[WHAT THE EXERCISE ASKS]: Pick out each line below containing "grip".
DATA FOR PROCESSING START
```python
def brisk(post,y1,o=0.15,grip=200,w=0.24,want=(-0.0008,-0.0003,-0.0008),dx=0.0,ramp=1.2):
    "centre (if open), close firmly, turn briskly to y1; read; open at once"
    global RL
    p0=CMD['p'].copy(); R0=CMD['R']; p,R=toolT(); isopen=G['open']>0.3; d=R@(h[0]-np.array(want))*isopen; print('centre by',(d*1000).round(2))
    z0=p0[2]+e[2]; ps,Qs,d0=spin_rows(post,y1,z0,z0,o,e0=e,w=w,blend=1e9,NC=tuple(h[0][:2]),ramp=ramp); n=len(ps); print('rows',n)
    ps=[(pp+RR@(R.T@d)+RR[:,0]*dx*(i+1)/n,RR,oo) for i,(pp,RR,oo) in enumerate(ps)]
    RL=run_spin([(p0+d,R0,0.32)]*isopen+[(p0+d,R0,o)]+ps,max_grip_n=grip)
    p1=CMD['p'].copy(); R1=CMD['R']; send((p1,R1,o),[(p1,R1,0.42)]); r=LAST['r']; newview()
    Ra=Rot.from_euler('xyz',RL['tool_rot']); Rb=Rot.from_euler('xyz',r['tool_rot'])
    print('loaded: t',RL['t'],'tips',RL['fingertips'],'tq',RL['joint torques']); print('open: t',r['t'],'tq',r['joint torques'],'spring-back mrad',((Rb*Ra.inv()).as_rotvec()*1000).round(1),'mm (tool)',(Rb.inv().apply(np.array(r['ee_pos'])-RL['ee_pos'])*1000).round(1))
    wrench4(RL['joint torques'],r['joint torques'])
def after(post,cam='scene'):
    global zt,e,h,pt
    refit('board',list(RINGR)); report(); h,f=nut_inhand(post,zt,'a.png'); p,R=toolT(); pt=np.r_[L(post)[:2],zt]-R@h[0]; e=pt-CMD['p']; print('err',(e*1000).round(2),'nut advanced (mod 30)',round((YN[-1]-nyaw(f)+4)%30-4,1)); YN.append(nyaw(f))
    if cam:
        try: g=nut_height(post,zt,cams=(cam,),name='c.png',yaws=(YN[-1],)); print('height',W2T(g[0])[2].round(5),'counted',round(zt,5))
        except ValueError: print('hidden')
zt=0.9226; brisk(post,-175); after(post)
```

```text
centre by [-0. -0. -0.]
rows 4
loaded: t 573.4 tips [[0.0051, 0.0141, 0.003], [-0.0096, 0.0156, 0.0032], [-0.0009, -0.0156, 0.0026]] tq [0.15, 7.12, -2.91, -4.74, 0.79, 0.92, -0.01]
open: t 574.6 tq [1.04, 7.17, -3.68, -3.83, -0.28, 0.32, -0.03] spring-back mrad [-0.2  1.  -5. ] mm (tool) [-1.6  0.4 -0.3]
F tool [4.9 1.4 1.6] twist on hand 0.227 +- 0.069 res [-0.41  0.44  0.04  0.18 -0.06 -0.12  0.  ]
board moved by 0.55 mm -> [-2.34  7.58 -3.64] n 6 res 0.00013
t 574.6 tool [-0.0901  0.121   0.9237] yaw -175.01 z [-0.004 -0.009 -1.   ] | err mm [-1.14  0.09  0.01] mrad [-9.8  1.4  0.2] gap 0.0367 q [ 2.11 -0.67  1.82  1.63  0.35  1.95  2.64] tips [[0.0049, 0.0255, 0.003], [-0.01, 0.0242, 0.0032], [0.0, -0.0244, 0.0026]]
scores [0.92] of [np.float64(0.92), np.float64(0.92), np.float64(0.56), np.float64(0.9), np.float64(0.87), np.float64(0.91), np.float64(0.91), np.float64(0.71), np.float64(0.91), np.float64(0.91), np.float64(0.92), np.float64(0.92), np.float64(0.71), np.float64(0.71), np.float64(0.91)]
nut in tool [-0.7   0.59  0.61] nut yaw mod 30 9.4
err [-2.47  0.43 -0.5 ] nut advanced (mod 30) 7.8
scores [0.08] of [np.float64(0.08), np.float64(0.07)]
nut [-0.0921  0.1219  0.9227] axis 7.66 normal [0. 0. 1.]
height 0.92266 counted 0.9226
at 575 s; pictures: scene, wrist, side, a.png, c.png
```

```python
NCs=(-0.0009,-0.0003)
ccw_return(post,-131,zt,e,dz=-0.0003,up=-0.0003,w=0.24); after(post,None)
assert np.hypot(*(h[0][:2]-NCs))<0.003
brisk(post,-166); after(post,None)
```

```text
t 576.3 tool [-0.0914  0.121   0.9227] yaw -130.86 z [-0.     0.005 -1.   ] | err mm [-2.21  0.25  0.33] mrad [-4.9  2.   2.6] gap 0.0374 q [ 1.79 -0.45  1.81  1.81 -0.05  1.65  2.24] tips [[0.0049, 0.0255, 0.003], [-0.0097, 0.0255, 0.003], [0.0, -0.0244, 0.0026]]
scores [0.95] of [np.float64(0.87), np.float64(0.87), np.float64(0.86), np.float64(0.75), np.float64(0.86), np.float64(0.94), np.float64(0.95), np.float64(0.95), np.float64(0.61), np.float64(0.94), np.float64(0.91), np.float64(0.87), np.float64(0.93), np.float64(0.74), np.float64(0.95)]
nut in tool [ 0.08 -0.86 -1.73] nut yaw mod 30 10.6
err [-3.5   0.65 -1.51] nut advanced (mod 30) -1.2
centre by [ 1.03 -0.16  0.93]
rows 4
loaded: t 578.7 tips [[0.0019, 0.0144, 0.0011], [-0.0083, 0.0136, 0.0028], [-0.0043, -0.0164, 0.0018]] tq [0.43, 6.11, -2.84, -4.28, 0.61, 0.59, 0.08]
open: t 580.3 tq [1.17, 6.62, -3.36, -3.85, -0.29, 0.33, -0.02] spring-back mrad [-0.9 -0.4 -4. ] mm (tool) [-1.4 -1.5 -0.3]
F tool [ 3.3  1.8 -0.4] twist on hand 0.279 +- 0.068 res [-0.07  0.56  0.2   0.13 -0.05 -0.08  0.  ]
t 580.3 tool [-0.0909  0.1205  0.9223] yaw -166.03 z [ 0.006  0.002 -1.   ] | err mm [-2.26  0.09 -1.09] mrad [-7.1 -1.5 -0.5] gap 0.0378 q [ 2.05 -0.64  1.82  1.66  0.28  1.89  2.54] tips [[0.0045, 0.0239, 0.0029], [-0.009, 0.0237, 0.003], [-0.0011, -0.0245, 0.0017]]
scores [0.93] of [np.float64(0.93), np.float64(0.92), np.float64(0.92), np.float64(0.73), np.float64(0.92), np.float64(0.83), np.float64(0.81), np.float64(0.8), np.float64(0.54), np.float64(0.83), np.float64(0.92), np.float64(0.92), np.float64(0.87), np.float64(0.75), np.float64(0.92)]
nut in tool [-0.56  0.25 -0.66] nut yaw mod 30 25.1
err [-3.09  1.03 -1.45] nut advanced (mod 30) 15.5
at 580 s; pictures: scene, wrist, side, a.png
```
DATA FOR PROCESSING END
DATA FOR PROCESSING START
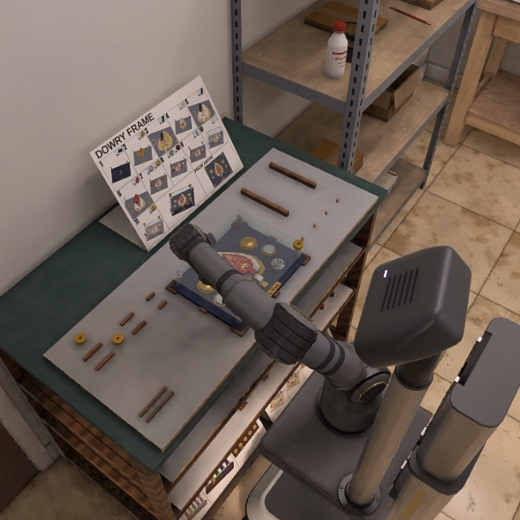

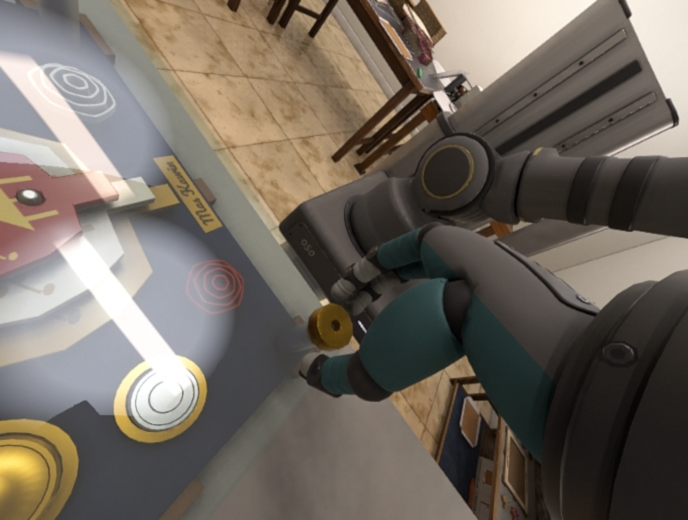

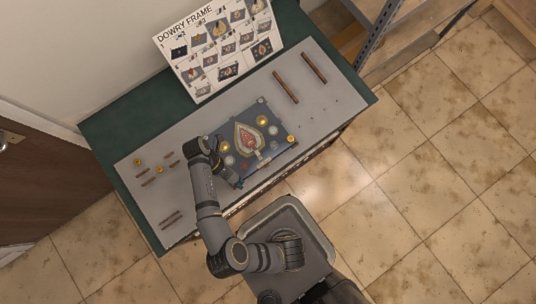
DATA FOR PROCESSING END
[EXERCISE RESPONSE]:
def brisk(post,y1,o=0.15,grip=200,w=0.24,want=(-0.0008,-0.0003,-0.0008),dx=0.0,ramp=1.2):
    RL=run_spin([(p0+d,R0,0.32)]*isopen+[(p0+d,R0,o)]+ps,max_grip_n=grip)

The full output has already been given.